Le CODETRAS a été constitué en 2002 par des militants associatifs, des syndicalistes et des chercheurs révoltés par ce déséquilibre structurel absolu entre, d’une part, les travailleurs saisonniers étrangers et, d’autre part, les exploiteurs agricoles et leurs complices.
Après trois années d’existence, le Collectif a décidé de porter à la connaissance du public certaines des situations individuelles et collectives dont il a été saisi comme autant d’illustrations des ravages de la loi de la jungle qui régit l’agriculture intensive des Bouches-du-Rhône.
Il s’agit donc d’un premier livre noir qui vise d’abord à faire partager notre indignation devant l’injustice organisée en système avec le concours des pouvoirs publics.
Mais ce livre est également teinté d’espoir car ces situations sont aussi des exemples d’insoumission libératrice et d’une étonnante confiance dans les institutions garantes de l’Etat de droit.
D’où une seconde visée : susciter l’engagement de la société civile pour qu’elle interpelle ces institutions et soit vigilante sur leur fonctionnement afin que les « omis » soient enfin respectés et leur confiance justifiée « au nom du peuple français ».
Enfin, un phénomène complètement nouveau est apparu cet été 2005 qui ouvre une perspective de recul de l’injustice sous la pression des exploités eux-mêmes. Pour la première fois, des centaines d’ouvriers agricoles étrangers ont pris collectivement leur destin en main en se mettant en grève dans les plus grandes exploitations de la Crau. Largement rapportées par les médias, ces actions ont abouti rapidement à la satisfaction des revendications essentielles des salariés. Serait-ce le prélude d’un nouveau rapport de force ?
Total mépris
Depuis 1982, B. A-B. vient travailler chaque année chez un arboriculteur de Charleval avec un contrat de six mois, généralement prolongé de deux mois supplémentaires.
En ce début mars 2005, il est à quelques jours du retour à Meknès (Maroc) où vivent sa femme et ses enfants quand un camarade lui montre les annonces légales de la SAFER (Société d’Aménagement Foncier et d’Etablissement Rural) dans « l’Agriculteur Provençal ». B. A-B. découvre que le domaine où il est employé depuis 23 ans est vendu. Le patron ne lui en a rien dit.
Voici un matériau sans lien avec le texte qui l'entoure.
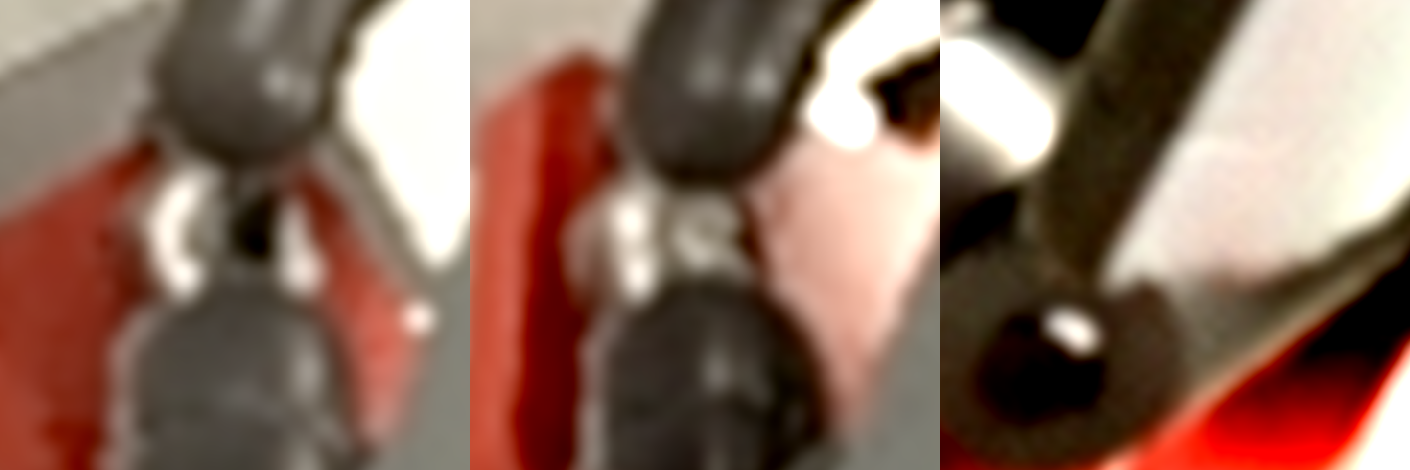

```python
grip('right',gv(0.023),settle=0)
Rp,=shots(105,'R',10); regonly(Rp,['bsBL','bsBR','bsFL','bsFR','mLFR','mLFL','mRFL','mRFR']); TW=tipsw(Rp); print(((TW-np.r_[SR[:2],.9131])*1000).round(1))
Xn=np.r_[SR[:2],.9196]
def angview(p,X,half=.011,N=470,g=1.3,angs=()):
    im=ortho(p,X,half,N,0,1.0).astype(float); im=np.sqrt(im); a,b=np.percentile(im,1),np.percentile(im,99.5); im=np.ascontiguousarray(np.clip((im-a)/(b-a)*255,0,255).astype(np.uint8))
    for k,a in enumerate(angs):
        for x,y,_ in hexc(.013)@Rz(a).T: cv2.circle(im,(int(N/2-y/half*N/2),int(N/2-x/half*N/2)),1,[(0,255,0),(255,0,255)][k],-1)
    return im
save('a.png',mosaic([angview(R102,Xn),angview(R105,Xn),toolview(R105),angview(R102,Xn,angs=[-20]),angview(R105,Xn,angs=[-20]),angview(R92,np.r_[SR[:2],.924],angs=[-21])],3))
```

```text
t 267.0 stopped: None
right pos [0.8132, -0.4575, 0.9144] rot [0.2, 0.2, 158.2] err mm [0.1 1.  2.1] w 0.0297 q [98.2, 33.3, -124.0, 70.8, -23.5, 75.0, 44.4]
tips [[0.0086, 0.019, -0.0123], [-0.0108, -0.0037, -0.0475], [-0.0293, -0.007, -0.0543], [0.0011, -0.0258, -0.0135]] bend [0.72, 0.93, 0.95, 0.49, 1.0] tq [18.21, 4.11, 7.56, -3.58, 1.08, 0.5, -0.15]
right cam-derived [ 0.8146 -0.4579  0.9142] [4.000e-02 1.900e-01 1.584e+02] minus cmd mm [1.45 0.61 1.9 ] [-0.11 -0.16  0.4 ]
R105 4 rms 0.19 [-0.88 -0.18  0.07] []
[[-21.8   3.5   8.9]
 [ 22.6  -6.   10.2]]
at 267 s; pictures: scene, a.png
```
35 autres saisonniers employés par le même patron sont déjà repartis au Maroc, deux d’entre eux venaient depuis 1980 ; un autre a 63 ans, il venait depuis 1985. L’entrepreneur n’a pas renouvelé les contrats des salariés : il ne les a même pas prévenus... Total mépris.
B. A-B. est effondré. À 40 ans, il se sentait capable de poursuivre encore longtemps une existence alternant quatre mois de « vraie vie » auprès des siens avec huit mois d’exil dans une exploitation de vergers qu’il connaît parfaitement pour y accomplir depuis 23 ans tous les travaux : taille des arbres et cueillette des fruits, bien sûr, mais aussi conduite des engins, conditionnement et transport des fruits.
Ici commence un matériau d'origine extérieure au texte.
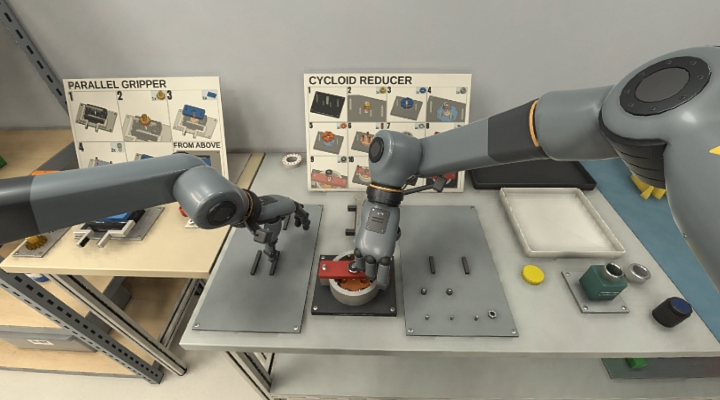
Il réalise tout à coup qu’il n’a pas d’avenir car il n’a aucune chance de trouver un autre patron pour la saisonprochaine. En effet, celui qui doit racheter l’exploitation a déjà ses propres ouvriers. B. A-B. sait qu’il ne peut prétendre à aucun dédommagement (le contrat saisonnier est un CDD sans prime de précarité), ni à aucune aide. Il a pourtant cotisé pendant 23 ans aux ASSEDIC mais celles-ci ne versent pas d’allocation chômage aux étrangers en situation irrégulière. Or, dans quelques jours, son contrat sera terminé et, avec lui, le droit au séjour en France. Plus de papiers, plus de droits.
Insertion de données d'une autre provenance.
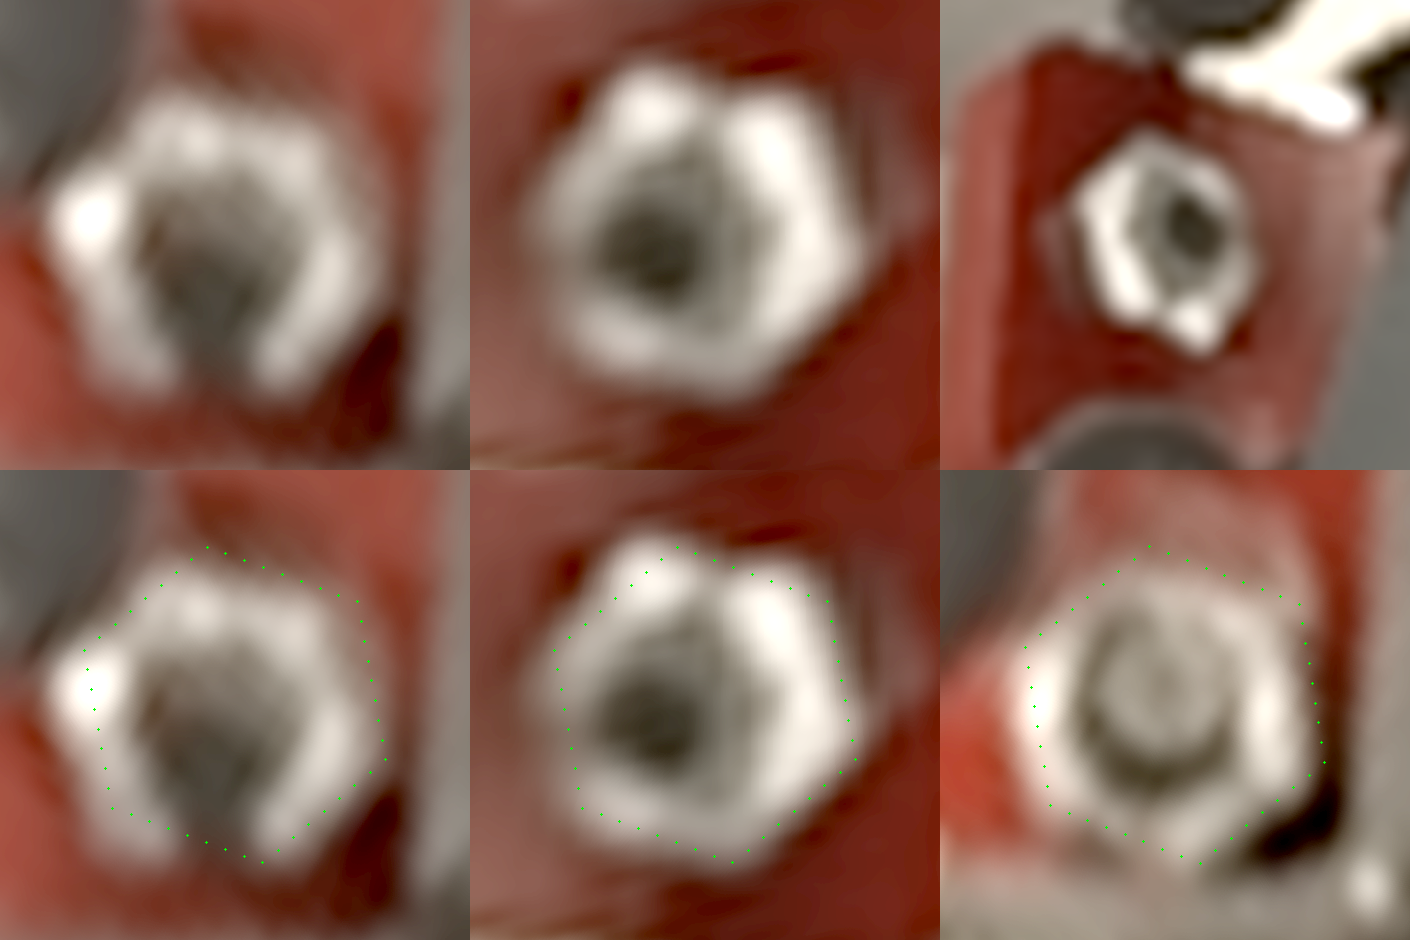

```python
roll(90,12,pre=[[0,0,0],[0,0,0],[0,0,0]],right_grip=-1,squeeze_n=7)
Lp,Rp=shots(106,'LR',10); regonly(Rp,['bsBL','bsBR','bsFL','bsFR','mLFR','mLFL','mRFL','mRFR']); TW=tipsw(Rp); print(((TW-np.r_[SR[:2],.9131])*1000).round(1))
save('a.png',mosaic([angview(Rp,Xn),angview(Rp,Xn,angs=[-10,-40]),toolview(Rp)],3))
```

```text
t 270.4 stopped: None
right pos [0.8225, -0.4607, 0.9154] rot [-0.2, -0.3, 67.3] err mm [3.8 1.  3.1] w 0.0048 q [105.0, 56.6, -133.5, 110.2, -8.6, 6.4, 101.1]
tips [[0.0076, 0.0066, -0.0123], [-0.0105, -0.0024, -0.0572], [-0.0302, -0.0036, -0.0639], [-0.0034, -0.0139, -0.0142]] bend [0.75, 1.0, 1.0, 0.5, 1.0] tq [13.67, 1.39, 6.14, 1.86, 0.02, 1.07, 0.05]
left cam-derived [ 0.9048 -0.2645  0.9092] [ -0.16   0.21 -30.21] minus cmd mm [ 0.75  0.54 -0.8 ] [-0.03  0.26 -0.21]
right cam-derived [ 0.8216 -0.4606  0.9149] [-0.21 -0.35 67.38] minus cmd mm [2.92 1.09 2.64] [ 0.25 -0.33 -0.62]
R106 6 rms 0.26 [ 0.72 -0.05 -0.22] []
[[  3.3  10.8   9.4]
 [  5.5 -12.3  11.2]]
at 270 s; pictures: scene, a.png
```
Alors, plutôt que retourner au Maroc en vaincu, B. A-B. décide de rester et de se battre pour faire valoir ses droits. Il ignore exactement lesquels, mais ceux-ci doivent bien exister Une telle injustice ne peut-être possible, pense-t-il. Une association d’aide aux étrangers l’assiste pour une demande immédiate de carte de résident au préfet des Bouches-du-Rhône. Cet organisme l’oriente vers le CODETRAS auquel il expose, documents à l’appui, les pratiques de son employeur.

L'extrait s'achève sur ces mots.